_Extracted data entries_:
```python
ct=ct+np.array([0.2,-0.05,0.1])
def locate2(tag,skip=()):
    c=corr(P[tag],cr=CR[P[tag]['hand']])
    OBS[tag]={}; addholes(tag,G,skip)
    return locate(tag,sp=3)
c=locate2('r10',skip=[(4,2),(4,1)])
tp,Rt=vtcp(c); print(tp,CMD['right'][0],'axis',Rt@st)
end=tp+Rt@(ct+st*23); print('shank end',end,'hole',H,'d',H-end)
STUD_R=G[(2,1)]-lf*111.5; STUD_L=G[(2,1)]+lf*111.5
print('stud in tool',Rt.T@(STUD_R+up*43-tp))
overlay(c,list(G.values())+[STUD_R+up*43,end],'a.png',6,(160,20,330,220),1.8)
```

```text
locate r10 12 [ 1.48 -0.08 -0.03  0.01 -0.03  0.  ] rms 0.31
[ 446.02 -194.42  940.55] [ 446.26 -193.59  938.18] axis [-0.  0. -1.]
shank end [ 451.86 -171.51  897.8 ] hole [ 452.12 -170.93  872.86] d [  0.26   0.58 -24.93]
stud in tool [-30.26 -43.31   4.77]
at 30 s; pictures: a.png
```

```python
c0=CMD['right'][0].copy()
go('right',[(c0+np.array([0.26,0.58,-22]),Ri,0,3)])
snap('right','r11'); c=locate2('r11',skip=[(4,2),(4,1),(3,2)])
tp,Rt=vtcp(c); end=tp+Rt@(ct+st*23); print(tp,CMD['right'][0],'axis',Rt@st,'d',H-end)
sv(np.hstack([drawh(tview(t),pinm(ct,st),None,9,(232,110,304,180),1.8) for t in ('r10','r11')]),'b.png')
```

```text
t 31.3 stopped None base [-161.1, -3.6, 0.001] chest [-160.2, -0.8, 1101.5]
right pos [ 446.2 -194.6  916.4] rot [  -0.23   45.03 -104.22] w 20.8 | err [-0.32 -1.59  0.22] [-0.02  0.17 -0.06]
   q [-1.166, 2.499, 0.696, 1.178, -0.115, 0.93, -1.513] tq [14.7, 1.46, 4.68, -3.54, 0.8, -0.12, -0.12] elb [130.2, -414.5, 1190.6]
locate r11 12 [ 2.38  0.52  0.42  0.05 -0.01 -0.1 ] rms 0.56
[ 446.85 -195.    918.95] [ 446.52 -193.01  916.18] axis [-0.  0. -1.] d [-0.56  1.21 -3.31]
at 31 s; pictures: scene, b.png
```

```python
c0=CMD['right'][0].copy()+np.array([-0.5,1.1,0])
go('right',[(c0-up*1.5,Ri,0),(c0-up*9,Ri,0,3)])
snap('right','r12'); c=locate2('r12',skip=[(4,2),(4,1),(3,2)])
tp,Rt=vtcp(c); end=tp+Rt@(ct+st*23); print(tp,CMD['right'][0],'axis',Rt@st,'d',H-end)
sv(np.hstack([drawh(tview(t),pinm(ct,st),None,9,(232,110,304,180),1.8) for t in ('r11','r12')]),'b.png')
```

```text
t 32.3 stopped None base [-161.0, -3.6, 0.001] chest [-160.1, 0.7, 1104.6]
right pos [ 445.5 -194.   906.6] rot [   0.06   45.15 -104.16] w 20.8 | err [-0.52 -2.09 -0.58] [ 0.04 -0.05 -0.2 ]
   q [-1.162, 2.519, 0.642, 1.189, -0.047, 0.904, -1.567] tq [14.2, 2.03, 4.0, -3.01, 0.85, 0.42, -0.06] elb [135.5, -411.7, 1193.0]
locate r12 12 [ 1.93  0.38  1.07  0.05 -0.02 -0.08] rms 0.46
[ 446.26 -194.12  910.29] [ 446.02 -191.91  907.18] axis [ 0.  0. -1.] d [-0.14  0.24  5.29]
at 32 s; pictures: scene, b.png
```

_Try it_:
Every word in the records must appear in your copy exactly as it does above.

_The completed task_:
```python
ct=ct+np.array([0.2,-0.05,0.1])
def locate2(tag,skip=()):
    c=corr(P[tag],cr=CR[P[tag]['hand']])
    OBS[tag]={}; addholes(tag,G,skip)
    return locate(tag,sp=3)
c=locate2('r10',skip=[(4,2),(4,1)])
tp,Rt=vtcp(c); print(tp,CMD['right'][0],'axis',Rt@st)
end=tp+Rt@(ct+st*23); print('shank end',end,'hole',H,'d',H-end)
STUD_R=G[(2,1)]-lf*111.5; STUD_L=G[(2,1)]+lf*111.5
print('stud in tool',Rt.T@(STUD_R+up*43-tp))
overlay(c,list(G.values())+[STUD_R+up*43,end],'a.png',6,(160,20,330,220),1.8)
```

```text
locate r10 12 [ 1.48 -0.08 -0.03  0.01 -0.03  0.  ] rms 0.31
[ 446.02 -194.42  940.55] [ 446.26 -193.59  938.18] axis [-0.  0. -1.]
shank end [ 451.86 -171.51  897.8 ] hole [ 452.12 -170.93  872.86] d [  0.26   0.58 -24.93]
stud in tool [-30.26 -43.31   4.77]
at 30 s; pictures: a.png
```

```python
c0=CMD['right'][0].copy()
go('right',[(c0+np.array([0.26,0.58,-22]),Ri,0,3)])
snap('right','r11'); c=locate2('r11',skip=[(4,2),(4,1),(3,2)])
tp,Rt=vtcp(c); end=tp+Rt@(ct+st*23); print(tp,CMD['right'][0],'axis',Rt@st,'d',H-end)
sv(np.hstack([drawh(tview(t),pinm(ct,st),None,9,(232,110,304,180),1.8) for t in ('r10','r11')]),'b.png')
```

```text
t 31.3 stopped None base [-161.1, -3.6, 0.001] chest [-160.2, -0.8, 1101.5]
right pos [ 446.2 -194.6  916.4] rot [  -0.23   45.03 -104.22] w 20.8 | err [-0.32 -1.59  0.22] [-0.02  0.17 -0.06]
   q [-1.166, 2.499, 0.696, 1.178, -0.115, 0.93, -1.513] tq [14.7, 1.46, 4.68, -3.54, 0.8, -0.12, -0.12] elb [130.2, -414.5, 1190.6]
locate r11 12 [ 2.38  0.52  0.42  0.05 -0.01 -0.1 ] rms 0.56
[ 446.85 -195.    918.95] [ 446.52 -193.01  916.18] axis [-0.  0. -1.] d [-0.56  1.21 -3.31]
at 31 s; pictures: scene, b.png
```

```python
c0=CMD['right'][0].copy()+np.array([-0.5,1.1,0])
go('right',[(c0-up*1.5,Ri,0),(c0-up*9,Ri,0,3)])
snap('right','r12'); c=locate2('r12',skip=[(4,2),(4,1),(3,2)])
tp,Rt=vtcp(c); end=tp+Rt@(ct+st*23); print(tp,CMD['right'][0],'axis',Rt@st,'d',H-end)
sv(np.hstack([drawh(tview(t),pinm(ct,st),None,9,(232,110,304,180),1.8) for t in ('r11','r12')]),'b.png')
```

```text
t 32.3 stopped None base [-161.0, -3.6, 0.001] chest [-160.1, 0.7, 1104.6]
right pos [ 445.5 -194.   906.6] rot [   0.06   45.15 -104.16] w 20.8 | err [-0.52 -2.09 -0.58] [ 0.04 -0.05 -0.2 ]
   q [-1.162, 2.519, 0.642, 1.189, -0.047, 0.904, -1.567] tq [14.2, 2.03, 4.0, -3.01, 0.85, 0.42, -0.06] elb [135.5, -411.7, 1193.0]
locate r12 12 [ 1.93  0.38  1.07  0.05 -0.02 -0.08] rms 0.46
[ 446.26 -194.12  910.29] [ 446.02 -191.91  907.18] axis [ 0.  0. -1.] d [-0.14  0.24  5.29]
at 32 s; pictures: scene, b.png
```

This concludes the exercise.